Eduardo Asta
Eduardo Asta

Um lado rústico, Zâmbia

Entrar no país é deixar as facilidades da África setentrional e se aventurar na oriental. Visita ao Parque Nacional Luangwa do Sul é obrigatória para quem quer ver os big five: elefante, leão, búfalo, rinoceronte e leopardo

Bruna Tiussu, Dar-es-Salaam

17 Abril 2018 | 04h15

Sair do Zimbábue e entrar na Zâmbia é deixar as facilidades da África setentrional para se aventurar na África oriental. Estradas, paisagens e campings ficam mais rústicos, muitas vezes precários. De novo, um longo dia de viagem parece moldado para deixar os viajantes sentirem e absorverem, no ritmo local, esta outra realidade que se abre.

De Victoria Falls a Lusaka, capital da Zâmbia e próxima parada, são 490 quilômetros rodados em estradas ora aceitáveis, ora terríveis. Pelas condições das vias e os entraves na fronteira, a jornada dura mais de dez horas. Sorte que existe todo um mundo novo passando pela janela do caminhão. 

A primeira coisa que se nota é a vida organizada ao longo das rodovias. A concentração populacional está na capital, ao norte, nas áreas de extração de cobre, produto número um da economia nacional. No sul, as famílias se organizam em vilarejos posicionados de forma a facilitar a venda de produtos agrícolas. Frutas e verduras cultivadas em pequenas roças e frangos (vivos, obviamente) são mercadorias oferecidas nas estradas. Eis o primeiro contato com os coloridos e apaixonantes mercados da África oriental.

Conforme o caminhão avança, outros deles aparecem, marcando a existência de cada uma das vilas. Além dos produtos serem sempre os mesmos – mangas, abacaxis, bananas, repolhos e cebolas –, outra característica que têm em comum é a predominância de mulheres. Elas fazem a função de vendedoras antes ou depois de cuidarem do roçado, da casa, dos filhos. 

Em paralelo, percebe-se também o vaivém constante de ciclistas e andarilhos, agora homens em sua maioria, na mesma estrada que os veículos usam – acostamento é coisa rara. Os africanos dos vilarejos estão sempre em movimento. Vão, no seu compasso, aonde há trabalho hoje. E assim a vida segue, um dia depois do outro.

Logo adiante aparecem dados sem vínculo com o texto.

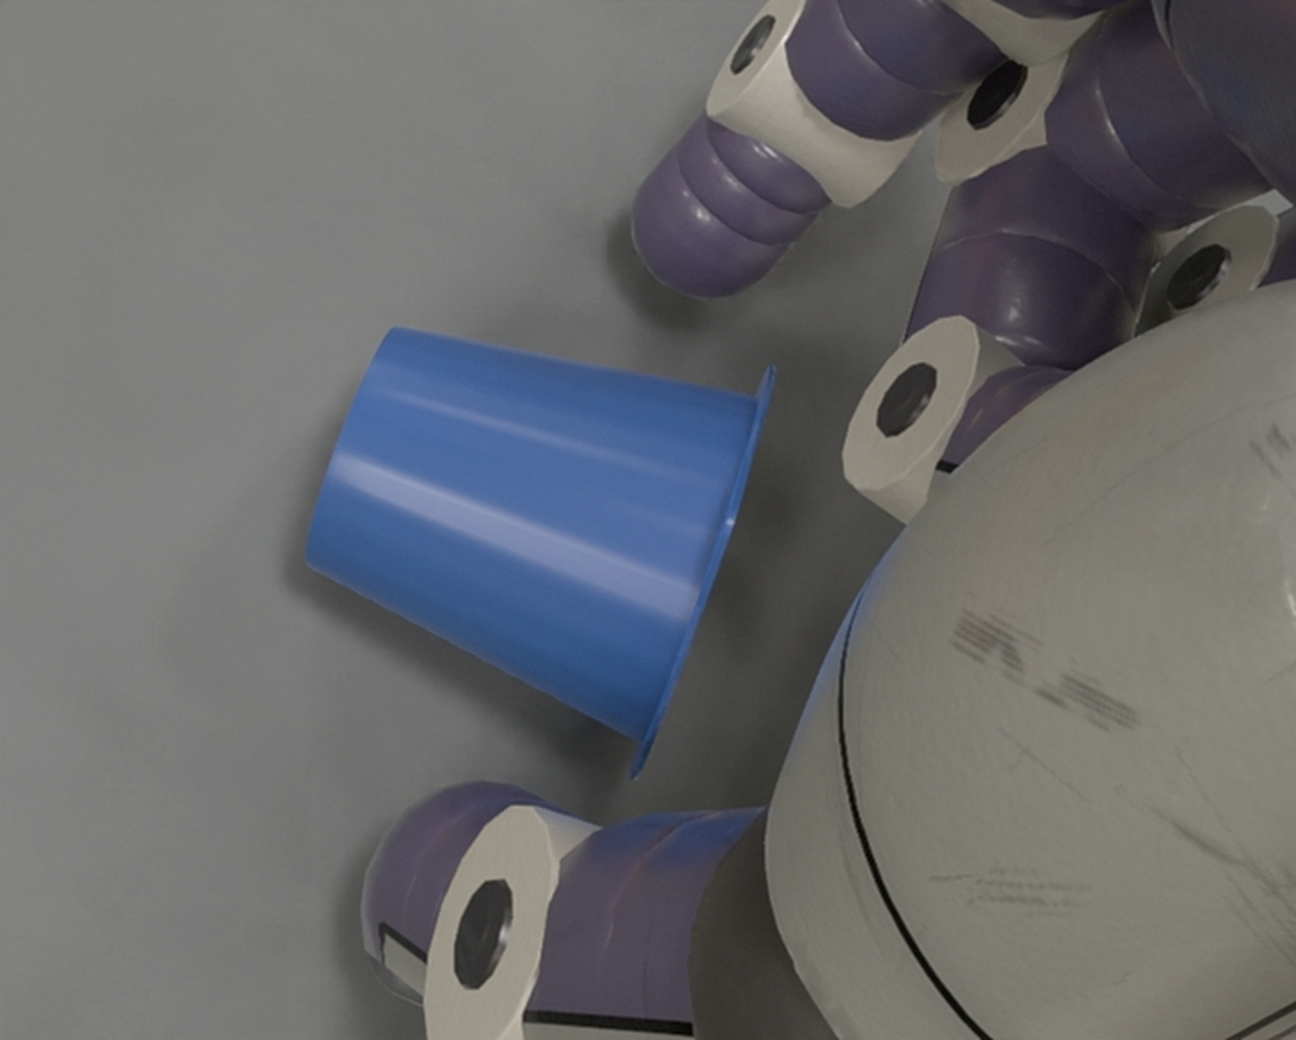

Bicho por todo lado. Em nosso roteiro, Lusaka funciona só como uma parada-dormitório, assim como Petauke, cidade alcançada após outros 230 quilômetros percorridos. É só no terceiro dia de Zâmbia que chegamos ao destino que coloca a nação no mesmo nível de experiência de vida selvagem que as famosas e cobiçadas África do Sul e Tanzânia.

Com 9 mil quilômetros quadrados, o Parque Nacional Luangwa do Sul deveria constar no mapa de toda pessoa que viaja a fim de ver os big five: elefante, leão, búfalo, rinoceronte e leopardo. Com exceção do rinoceronte, que foi extinto dali no fim da década de 80 por conta da caça predatória, os outros integrantes do grupo habitam o território em números consideráveis.

Sem cercas, o parque é delimitado de um lado por uma cadeia de montanhas e do outro pelo Rio Luangwa, que deságua no Zambezi, aquele do Zimbábue. A presença do rio aumenta o interesse dos animais pela área, que também apresenta grande quantidade de hipopótamos e crocodilos. São 60 espécies de mamíferos e 400 de pássaros.

O safári pelo parque garante também fotos de bichos fofos, como impalas, pukus, zebras e girafas. Fomos ainda surpreendidos por um grupo de uns 30 cachorros selvagens. A espécie, que já foi comum em toda a África subsaariana, atualmente está ameaçada de extinção – estima-se que existam pouco mais de seis mil indivíduos em todo o continente. Ver um grupo deste tamanho é mesmo um presente.

O encontro com animais continua noite adentro, mesmo depois de deixarmos o parque. O lugar do pernoite é o camping Wildlife, na beira do Rio Luangwa, funcionando, assim, como uma espécie de corredor para os animais que vão se banhar e beber água. Espere ver impalas, zebras e javalis correndo em grupos no caminho entre a barraca e o banheiro. Espere ainda escutar o grunhido de hipopótamos e o bramido de elefantes durante a madrugada. E, pela manhã, prepare-se para defender pães, frutas e até xícaras de café dos divertidos babuínos, que acordam com fome e prontos para o ataque.